The study area of Nanjing is located in southeastern China and southwestern Jiangsu Province, centered at latitude 32.06° N and longitude 118.80° E. The total land area is 6597 km2, and the distribution of major land-use types in Nanjing includes built-up areas, farmland, forest land, water, and grassland, as shown in Figure 1. The overall terrain of the region is relatively gentle, with a maximum elevation of about 300 m. The climate of Nanjing is a typical subtropical monsoon, with abundant precipitation (average annual precipitation: 1200 mm) and four distinct seasons. The average daily temperature ranges of summer and winter seasons in Nanjing are 20–29 °C and 2–11 °C, respectively [46]. As early as 2002, the Municipal Government made the strategic decision to build a “green Nanjing”. The goal was to build a modern urban greenspace, which was described as “landscape, urban and forest integration, ecological and economic win–win, harmonious human landscape, urban and rural coordination.” At present, the forest has become the most important resource in Nanjing, with ecology promotion as its biggest advantage. The urban tree coverage area has reached more than 31.2% of the total area (http://www.njyl.gov.cn/). Evergreen trees are an important part of the green ecological network system, due to their unique ecological and landscape aesthetic value. The evergreen tree species in Nanjing mainly include typical subtropical, evergreen broad-leaved tree species such as Magnolia, camphor, and evergreen coniferous trees (Pinus massoniana and yew). The highest proportion of evergreen shrub vegetation in Nanjing is Osmanthus.

2.2. Methodology Flowchart

The detailed research process used in this study is shown in Figure 2. First, the remote-sensing images were preprocessed. The processed data were then used for model construction. The model was simulated with high-resolution imagery to determine a reasonable threshold for the parameters.
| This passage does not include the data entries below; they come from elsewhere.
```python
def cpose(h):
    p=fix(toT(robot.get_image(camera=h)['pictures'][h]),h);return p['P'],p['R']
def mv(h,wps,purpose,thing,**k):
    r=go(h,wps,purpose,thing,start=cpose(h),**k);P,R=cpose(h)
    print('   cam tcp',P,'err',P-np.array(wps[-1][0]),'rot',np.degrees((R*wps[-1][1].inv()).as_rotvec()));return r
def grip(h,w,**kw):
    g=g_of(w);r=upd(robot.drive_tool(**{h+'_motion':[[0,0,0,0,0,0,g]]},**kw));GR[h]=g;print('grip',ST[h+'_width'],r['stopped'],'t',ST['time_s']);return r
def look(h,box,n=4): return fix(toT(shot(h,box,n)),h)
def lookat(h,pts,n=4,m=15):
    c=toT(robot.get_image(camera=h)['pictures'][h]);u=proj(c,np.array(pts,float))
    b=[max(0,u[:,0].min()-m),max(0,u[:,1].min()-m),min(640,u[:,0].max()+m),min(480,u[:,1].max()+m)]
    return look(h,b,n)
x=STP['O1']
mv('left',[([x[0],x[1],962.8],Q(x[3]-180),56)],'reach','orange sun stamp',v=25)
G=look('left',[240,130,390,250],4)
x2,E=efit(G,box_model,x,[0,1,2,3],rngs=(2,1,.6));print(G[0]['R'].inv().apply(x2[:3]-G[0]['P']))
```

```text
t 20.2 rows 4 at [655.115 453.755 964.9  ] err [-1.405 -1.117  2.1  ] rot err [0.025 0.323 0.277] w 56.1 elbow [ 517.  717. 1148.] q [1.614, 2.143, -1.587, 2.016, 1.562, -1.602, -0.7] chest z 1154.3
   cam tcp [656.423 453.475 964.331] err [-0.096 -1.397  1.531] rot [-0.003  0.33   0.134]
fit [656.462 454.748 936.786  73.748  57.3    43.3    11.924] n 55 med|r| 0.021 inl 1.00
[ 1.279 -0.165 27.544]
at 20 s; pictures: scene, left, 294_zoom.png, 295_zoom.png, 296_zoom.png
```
Finally, the accuracy of the experimental results was evaluated to verify the feasibility of the method [47].

2.3. Data Selection and Reconstruction

Landsat 8 Thematic Mapper (TM) images (Path 120, row 38) for 2015–2017 with at least partially cloud-free imagery were downloaded from the United States Geological Survey Global Visualization Viewer website (http://glovis.usgs.gov/). Images acquired for this study were processed for atmospheric correction and geometric correction Level 2 T [48]. Twenty-four images constituted the original dataset, with a median of eight images per year (range: seven to 10 images per year). Two images were selected from each month (Table 1).
Nanjing is located in the subtropical zone, and is highly susceptible to precipitation, making it difficult to obtain continuous cloud-free images within a single year. During the three studied years (2015–2017), the spatial and temporal distribution of the urban green space remained virtually stable [49]. Thus, we assumed that the difference in vegetation coverage in the same month of different years (i.e., June 2015 and June 2017, September 2015 and September 2017, etc.) would be negligible, and used images obtained over three years to reconstruct the intra-year NDVI time-series dataset. The NDVI was calculated for each image date [(B5−B4)/(B5+B5)], which was originally developed by Rouse and applied by Tucker [50,51]. The maximum NDVI value was selected for two images in the same month, using the maximum value composites (MVC) method to minimize cloud shadow features [52]. The MVC method is an effective way of eliminating the undesirable influences of cloud cover, atmospheric constituents, and aerosol concentrations by retaining the highest value for each pixel location of several NDVI images [53]. Ultimately, we obtained 12 intra-annual continuous NDVI time-series images (one image per month). The time-series dataset was used to obtain the annual minimum NDVI (NDVIann-min) and CV values.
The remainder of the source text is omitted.